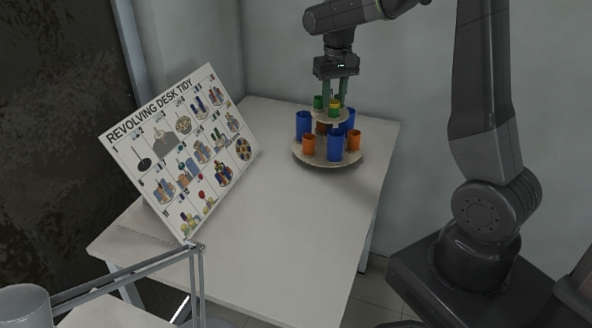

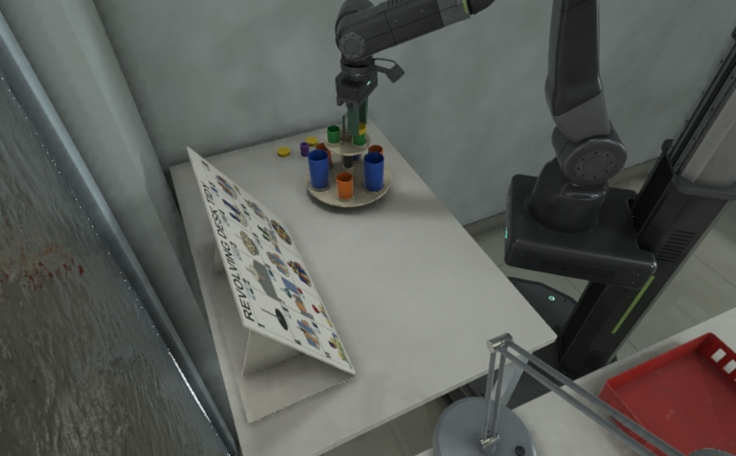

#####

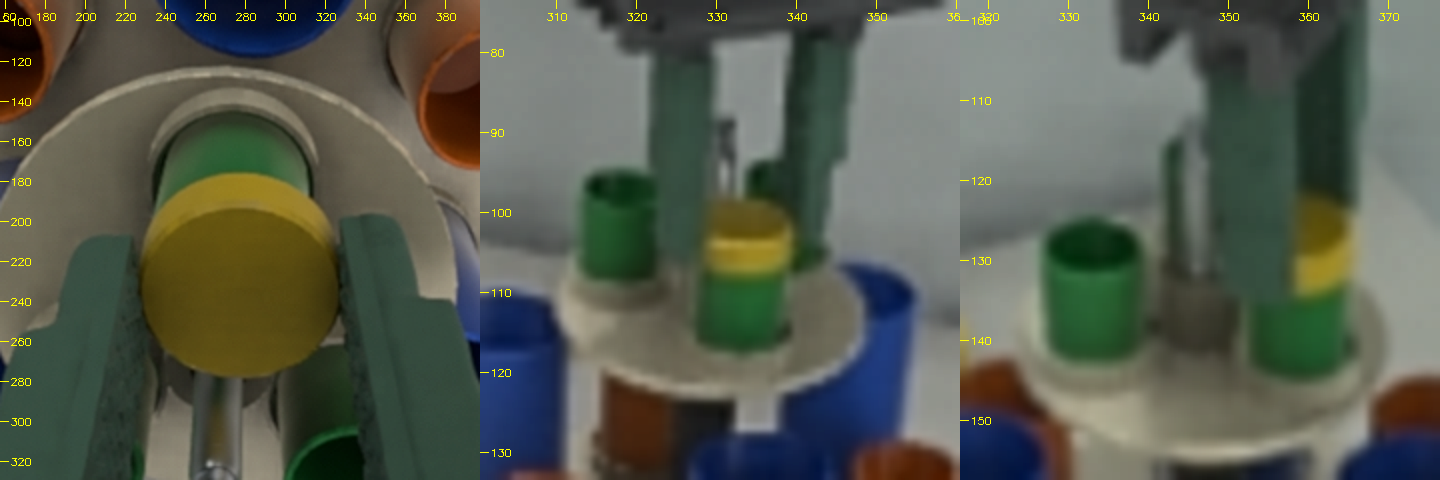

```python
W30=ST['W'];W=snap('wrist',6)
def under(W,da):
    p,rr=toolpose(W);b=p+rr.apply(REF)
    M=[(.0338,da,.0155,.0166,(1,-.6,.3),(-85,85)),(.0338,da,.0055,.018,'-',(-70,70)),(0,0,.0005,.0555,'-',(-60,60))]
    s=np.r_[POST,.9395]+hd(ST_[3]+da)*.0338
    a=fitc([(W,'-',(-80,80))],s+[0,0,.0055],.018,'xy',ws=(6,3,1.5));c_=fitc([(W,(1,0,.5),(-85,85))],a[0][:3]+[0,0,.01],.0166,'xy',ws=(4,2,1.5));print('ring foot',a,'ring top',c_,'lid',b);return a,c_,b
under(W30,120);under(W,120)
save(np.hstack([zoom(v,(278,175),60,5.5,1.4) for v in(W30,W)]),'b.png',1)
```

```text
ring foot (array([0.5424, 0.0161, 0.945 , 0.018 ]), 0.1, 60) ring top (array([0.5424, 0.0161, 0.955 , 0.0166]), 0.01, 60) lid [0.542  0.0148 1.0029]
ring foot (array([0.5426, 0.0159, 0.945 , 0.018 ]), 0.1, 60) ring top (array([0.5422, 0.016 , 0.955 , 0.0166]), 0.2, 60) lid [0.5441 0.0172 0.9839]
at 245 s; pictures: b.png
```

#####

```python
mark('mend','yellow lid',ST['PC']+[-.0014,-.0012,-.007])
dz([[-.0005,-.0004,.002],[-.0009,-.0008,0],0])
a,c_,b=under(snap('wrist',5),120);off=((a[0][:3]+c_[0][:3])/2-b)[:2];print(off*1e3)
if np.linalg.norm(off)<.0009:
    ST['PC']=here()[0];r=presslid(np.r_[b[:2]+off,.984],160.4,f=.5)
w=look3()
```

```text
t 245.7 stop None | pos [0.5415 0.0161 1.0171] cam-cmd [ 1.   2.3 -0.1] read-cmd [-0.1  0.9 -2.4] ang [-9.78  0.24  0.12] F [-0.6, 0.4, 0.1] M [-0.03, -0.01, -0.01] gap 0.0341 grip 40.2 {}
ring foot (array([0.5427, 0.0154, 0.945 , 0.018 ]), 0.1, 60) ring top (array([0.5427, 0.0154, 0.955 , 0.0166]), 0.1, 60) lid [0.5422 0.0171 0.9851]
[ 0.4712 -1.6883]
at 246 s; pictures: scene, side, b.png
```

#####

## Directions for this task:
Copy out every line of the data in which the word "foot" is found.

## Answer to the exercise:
    a=fitc([(W,'-',(-80,80))],s+[0,0,.0055],.018,'xy',ws=(6,3,1.5));c_=fitc([(W,(1,0,.5),(-85,85))],a[0][:3]+[0,0,.01],.0166,'xy',ws=(4,2,1.5));print('ring foot',a,'ring top',c_,'lid',b);return a,c_,b
ring foot (array([0.5424, 0.0161, 0.945 , 0.018 ]), 0.1, 60) ring top (array([0.5424, 0.0161, 0.955 , 0.0166]), 0.01, 60) lid [0.542  0.0148 1.0029]
ring foot (array([0.5426, 0.0159, 0.945 , 0.018 ]), 0.1, 60) ring top (array([0.5422, 0.016 , 0.955 , 0.0166]), 0.2, 60) lid [0.5441 0.0172 0.9839]
ring foot (array([0.5427, 0.0154, 0.945 , 0.018 ]), 0.1, 60) ring top (array([0.5427, 0.0154, 0.955 , 0.0166]), 0.1, 60) lid [0.5422 0.0171 0.9851]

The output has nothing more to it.